The parents of the 18-year-old who died, told the media: “She had no disease.” Last week, the prosecutor of Genoa, which coordinates the ongoing investigations, will instruct the Pavia coroner to perform the autopsy on the body of Camilla Canepa, the eighteen year old who died after the vaccine. The girl allegedly suffered from chronic platelet deficiency, a “familial autoimmune thrombocytopenia”. This is what investigators have learned from the first reports of the doctors.
But the girl’s family, assisted by the lawyer Angelo Paone, is firm on this point. “Camilla had no disease,” explained their lawyer. Supporting their claim, are two different CT scans.
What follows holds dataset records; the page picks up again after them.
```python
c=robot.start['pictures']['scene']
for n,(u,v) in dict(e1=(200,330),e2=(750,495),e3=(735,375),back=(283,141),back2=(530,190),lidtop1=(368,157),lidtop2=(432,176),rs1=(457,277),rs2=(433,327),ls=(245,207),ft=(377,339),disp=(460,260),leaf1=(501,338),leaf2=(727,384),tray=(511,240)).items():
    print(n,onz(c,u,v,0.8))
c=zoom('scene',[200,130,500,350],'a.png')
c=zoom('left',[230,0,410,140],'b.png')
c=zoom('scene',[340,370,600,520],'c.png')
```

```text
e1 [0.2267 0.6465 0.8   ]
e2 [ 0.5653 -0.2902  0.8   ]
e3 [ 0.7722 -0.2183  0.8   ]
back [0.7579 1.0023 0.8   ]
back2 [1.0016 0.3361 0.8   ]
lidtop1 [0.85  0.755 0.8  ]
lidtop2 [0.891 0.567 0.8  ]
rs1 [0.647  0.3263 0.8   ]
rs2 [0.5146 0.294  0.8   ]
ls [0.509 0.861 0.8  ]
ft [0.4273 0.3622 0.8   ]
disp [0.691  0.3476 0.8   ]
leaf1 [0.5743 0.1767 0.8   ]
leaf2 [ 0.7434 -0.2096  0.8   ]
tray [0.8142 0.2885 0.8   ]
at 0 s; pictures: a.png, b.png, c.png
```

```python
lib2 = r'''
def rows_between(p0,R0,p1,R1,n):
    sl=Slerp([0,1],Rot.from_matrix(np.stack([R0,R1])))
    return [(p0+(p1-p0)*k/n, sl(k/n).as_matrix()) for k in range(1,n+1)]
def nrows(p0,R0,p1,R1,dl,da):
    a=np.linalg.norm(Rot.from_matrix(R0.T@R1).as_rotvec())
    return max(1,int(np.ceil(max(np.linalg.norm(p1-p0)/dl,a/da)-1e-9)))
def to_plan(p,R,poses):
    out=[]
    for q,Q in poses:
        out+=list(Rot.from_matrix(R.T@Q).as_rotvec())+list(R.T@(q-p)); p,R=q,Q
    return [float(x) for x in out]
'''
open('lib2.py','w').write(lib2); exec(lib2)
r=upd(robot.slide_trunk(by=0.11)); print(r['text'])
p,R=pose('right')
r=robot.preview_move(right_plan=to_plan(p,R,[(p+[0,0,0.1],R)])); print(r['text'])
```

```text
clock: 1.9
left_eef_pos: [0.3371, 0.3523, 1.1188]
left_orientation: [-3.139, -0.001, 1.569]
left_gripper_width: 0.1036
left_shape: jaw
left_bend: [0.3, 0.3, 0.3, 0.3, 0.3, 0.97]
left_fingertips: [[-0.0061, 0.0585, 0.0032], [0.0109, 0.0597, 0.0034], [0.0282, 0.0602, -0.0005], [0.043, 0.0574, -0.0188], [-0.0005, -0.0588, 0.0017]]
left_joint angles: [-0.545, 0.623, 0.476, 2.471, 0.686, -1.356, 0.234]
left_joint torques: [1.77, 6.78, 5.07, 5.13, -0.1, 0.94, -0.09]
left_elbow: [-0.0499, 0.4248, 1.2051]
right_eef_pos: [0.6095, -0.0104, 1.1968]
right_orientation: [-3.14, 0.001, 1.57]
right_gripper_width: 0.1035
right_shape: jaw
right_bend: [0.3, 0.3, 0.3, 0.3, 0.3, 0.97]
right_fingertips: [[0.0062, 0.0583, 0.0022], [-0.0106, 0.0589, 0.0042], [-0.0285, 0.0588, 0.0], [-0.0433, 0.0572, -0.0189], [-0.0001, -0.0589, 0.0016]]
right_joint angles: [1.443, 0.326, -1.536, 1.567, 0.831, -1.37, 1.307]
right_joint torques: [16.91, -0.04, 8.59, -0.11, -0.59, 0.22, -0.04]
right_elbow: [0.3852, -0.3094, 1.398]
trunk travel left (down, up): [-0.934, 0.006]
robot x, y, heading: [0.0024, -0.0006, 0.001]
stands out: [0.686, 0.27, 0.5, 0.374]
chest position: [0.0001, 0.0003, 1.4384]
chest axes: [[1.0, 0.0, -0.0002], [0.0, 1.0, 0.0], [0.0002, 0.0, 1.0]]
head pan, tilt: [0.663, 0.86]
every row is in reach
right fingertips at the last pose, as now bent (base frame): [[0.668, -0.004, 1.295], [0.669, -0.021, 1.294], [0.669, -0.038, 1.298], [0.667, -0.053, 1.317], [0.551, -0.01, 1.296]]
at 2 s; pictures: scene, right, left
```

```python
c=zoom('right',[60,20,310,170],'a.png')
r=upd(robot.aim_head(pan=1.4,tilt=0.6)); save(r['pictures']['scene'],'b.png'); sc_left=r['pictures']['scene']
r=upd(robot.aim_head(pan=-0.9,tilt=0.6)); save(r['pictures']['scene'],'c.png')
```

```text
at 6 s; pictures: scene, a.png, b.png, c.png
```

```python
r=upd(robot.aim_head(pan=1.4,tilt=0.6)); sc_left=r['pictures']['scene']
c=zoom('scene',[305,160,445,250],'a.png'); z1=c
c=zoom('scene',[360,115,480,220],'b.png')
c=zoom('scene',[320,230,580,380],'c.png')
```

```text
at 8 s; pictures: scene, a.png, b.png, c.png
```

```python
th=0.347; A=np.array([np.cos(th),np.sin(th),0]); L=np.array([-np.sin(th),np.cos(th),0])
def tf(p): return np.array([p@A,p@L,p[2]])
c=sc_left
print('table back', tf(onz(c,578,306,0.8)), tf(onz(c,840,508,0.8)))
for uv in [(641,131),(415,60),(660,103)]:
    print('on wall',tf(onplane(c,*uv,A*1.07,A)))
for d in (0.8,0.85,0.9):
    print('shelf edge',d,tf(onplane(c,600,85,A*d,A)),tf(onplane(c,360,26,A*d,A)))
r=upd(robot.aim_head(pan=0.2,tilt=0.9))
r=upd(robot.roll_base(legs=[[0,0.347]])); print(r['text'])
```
She had undergone the two scans, and was discharged after the first one that had not shown the situation of the thrombosis in progress, but immediately transferred to the hospital after the second showing that her health had been compromised.
The girl arrived in the emergency room in the Lavagna hospital on June 3, just a week after the
AstraZeneca shot. She had complained of severe headaches.
Canepa, who was from the town of Sestri Levante in Liguria, was given the jab during a vaccination “open day” for youths over 18. The
AstraZeneca jab has been approved for all over-18s, but in Italy it is only recommended for over-60s due to links to several cases of blood clots in younger people.
Camilla’s case has raised concerns among young people previously keen to get vaccinated to obtain the Green Pass or vaccine passport enabling them to travel and attend mass events.